Introduction

While I was preparing to answer a colleague’s question about how to use Inceptions in specific cases, it made me review and distill my thoughts on Inceptions, as well as delivery, for that matter. I used to be an Inception militant - and even created an open-sourced reference to inceptions here. I still appreciate its tools, but will suggest an alternative way to get the same information, with less structure that Inceptions usually have.

The purpose of inceptions

Inceptions serve two purposes, in my opinion.

Firstly, it’s a tool to allow us, consultants or facilitators, to understand whatever we deem important about the delivery assignment we either committed to or are about to commit to as part of the inception deliverables. This is problematic, as the client is indulging us, and may have done so in the past with other consultants or initiatives, and may be in a state of fatigue and cynicism towards us.

Secondly, it supposedly serves the entire group, us and them, to analyze the state of the business needs as well as the process and technology that support it, current and future. This too is problematic, since we usually do not find ourselves in agile or digital transformation engagements. This implies that the people we collaborate with will not have the answers, nor often-times the interest, in anything out of their immediate scope. Their day-to-day life is to produce software to spec in a chain of hand-offs the depth of which they sometimes are not aware of. It follows, that they lose interest quite quickly as we explore a wider context beyond their immediate deliverables, for which we were brought in to help with.

We often look for shared understanding as a deliverable of an Inceptions. This is dismissible if we have been brought in to help a certain group within a larger organization. They already have that vision, and in this case, our value lies beyond the scope of an Inception, and can manifest as discussions about ways of working, basically agile-with-a-small-a.

An alternative approach

I have tried to lay the case that Inceptions, as we know them, are not fit to be used in situations that are common in our typical engagements. Certainly, if the engagement is with a startup lacking a delivery plan, Inceptions can be useful to define an eventual MVP, which too needs great care in planning, basically a very faint road-map adept to change.

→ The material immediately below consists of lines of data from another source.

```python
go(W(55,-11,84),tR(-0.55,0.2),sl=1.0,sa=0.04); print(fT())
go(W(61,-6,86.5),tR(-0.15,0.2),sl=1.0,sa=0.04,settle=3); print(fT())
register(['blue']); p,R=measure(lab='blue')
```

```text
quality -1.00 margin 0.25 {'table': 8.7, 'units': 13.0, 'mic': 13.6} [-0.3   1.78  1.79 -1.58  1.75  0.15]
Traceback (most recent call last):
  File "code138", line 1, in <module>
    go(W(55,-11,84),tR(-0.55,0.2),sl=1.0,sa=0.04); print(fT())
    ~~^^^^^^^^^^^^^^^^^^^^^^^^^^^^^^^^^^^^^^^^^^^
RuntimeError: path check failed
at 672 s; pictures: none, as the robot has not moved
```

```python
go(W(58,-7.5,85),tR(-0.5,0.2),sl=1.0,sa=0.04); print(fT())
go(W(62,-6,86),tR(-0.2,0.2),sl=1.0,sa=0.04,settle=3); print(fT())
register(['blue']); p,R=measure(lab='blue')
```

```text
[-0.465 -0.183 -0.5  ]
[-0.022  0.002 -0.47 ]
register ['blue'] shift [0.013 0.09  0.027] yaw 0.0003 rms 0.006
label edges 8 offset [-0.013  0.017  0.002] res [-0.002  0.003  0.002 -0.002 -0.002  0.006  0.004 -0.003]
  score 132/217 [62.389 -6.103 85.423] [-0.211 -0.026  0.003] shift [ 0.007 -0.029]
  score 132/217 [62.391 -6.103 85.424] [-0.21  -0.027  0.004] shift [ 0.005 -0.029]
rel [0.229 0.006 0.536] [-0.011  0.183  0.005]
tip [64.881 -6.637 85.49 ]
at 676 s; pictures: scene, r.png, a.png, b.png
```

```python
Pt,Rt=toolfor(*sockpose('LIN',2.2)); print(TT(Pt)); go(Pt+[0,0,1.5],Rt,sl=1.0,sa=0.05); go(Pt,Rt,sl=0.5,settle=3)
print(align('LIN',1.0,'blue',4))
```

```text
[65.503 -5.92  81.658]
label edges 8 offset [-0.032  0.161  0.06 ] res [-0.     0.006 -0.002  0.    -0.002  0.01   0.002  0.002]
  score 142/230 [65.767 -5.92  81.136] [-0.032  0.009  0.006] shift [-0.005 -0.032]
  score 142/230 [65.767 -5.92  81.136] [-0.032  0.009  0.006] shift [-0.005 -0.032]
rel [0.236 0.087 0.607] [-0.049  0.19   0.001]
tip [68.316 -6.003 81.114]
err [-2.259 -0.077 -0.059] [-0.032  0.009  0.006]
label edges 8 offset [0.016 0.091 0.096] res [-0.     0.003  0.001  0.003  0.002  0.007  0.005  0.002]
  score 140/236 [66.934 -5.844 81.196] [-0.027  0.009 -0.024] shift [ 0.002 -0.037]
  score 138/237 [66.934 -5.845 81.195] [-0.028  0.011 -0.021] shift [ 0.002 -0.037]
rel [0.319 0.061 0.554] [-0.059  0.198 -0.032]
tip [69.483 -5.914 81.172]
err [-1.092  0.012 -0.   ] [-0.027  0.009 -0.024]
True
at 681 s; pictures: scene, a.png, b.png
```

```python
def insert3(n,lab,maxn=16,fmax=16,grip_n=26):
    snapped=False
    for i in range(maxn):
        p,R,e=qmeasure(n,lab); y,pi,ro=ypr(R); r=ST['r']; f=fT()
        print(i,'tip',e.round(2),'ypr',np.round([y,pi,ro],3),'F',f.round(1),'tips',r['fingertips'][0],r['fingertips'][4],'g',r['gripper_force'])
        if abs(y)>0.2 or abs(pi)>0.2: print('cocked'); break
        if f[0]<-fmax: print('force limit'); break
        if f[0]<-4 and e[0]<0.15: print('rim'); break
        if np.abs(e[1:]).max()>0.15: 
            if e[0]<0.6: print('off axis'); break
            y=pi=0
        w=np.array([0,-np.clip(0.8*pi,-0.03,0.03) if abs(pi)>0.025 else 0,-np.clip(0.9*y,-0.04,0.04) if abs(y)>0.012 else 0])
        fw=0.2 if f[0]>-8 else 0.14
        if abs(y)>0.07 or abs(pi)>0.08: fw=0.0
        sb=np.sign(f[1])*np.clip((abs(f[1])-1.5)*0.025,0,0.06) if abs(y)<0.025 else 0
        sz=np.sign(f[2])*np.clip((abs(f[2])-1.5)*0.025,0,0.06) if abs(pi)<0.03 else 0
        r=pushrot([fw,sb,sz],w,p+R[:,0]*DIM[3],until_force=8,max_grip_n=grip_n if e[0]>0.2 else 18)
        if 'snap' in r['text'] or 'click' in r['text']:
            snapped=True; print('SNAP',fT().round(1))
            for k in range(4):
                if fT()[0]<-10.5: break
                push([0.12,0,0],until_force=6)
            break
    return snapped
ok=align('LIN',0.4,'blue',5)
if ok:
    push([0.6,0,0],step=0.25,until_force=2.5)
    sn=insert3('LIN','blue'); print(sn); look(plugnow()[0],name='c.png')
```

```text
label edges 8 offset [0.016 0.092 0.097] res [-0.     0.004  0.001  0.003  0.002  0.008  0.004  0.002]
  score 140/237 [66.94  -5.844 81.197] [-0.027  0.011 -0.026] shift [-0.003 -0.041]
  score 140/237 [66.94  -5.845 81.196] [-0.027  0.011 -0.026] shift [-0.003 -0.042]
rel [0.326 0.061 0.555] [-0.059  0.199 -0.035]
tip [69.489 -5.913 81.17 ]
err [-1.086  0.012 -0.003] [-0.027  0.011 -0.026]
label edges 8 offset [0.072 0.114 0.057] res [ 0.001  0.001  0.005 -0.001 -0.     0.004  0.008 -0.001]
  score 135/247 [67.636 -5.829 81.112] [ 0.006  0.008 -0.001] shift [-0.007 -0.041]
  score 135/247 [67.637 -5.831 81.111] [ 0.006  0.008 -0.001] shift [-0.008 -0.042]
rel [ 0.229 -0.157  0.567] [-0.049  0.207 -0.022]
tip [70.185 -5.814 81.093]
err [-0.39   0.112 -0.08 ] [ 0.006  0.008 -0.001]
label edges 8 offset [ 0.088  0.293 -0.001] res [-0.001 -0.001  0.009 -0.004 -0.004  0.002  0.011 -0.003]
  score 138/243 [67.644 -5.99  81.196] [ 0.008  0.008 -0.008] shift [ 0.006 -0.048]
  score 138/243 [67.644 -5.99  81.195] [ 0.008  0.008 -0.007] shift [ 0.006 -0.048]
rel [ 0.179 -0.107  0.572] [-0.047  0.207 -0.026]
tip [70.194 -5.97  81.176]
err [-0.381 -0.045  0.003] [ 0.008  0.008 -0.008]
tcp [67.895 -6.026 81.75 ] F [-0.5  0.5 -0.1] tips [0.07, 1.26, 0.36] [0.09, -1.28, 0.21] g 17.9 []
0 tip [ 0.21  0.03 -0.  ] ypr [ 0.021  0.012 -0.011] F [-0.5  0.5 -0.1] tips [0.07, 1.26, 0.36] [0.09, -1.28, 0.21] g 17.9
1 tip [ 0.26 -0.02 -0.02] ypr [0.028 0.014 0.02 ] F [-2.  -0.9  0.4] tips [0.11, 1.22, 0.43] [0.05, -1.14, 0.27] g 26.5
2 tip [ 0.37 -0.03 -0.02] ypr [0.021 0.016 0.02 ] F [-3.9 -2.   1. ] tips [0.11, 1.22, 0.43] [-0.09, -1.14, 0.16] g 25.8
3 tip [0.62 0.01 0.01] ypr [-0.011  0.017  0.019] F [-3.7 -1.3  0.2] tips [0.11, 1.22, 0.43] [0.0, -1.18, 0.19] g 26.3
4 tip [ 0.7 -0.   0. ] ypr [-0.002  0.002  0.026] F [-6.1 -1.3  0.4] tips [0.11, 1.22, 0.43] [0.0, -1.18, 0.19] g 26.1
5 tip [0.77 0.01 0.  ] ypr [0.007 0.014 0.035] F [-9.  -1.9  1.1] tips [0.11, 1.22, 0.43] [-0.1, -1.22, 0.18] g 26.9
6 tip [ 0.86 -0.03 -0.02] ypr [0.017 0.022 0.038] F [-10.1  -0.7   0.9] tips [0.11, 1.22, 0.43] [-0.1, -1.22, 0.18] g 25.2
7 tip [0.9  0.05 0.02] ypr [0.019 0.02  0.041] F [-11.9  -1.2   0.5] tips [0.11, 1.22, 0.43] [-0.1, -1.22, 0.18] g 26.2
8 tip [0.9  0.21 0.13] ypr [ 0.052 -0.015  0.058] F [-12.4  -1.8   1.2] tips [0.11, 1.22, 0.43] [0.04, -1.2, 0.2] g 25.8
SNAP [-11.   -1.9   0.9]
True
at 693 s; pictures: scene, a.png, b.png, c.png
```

What is left, if we accept the above-mentioned arguments? Assessing two kinds of risk, and working backwards from both. In my opinion, if we follow this new path, it will lead all those involved in the engagement to what we’d usually expect from an Inception, only without the indulgence, with less structure and more active conversations, rather than guided workshops.

Learn about risks, and work backwards from that

The first risk is easily identified, and addresses the product itself. This can be an API to a micro-service, or it can be a full-stack product. The risk assessment in this case can be accomplished with a futurespective, leading to a risk impact/probability map. I’d list the issues mapped in the high/high quadrant on the right-hand side of our delivery plan, and work backwards from there, listing all the dependencies that must be met in order to assure that by the time we get to the right-hand side, those issues would have been resolved. This activity is simple, and builds confidence. The nice thing about this approach (identical to the approach taken for the second kind of risk), is that it results in a graph, allowing many nodes to be mapped as we diverge-converge-diverge on ideas.

The second risk is also easily identified, yet requires more thought regarding the mitigation plan. This involves a discussion about debt at risk. Debt is what we will accrue during the development of the product. Debt at risk signifies the debt that we cannot assure will be repaid. Only when we explain that all debt is at risk till the product is in production and is monitored, will the concept of XP practices will be valued by our sponsor, and only then would we guarantee a shared understanding of both the product’s phases and the ways of working that enable continuous reduction of debt at risk. Debt at risk, once exposed (product in production), transforms itself to either debt (opportunity to pivot) or profit (opportunity to enhance further).

If we lay out both maps on the same page, we’d have two swim lanes, one for the product (futurespective map), and one for development (debt at risk reduction). The latter in support of the former, of course. The further we go to the left in the diagramme, the finer the nodes becomes, and may represent stories, but I’d recommend stopping at the feature level, using other tools to describe stories and tasks.

Conclusion

I would focus on the above-mentioned risks, and use the tools that inceptions have, in order to solve the risks, and move everything from the high/high quadrant to the low/low quadrant. I am hoping that you will get greater engagement using this methodology, rather than using the siloed, structured approach of Inceptions. I think the result would be a higher-fidelity assessment compared with the classic approach.

Do this at the start of each sprint. An IPM on steroids: question everything every two weeks. If I were to do this in a physical room, I’d tear up all the stories below the line, and write them up again, each sprint.

I’ve tried bits of this methodology in three previous projects and it seemed to hold water.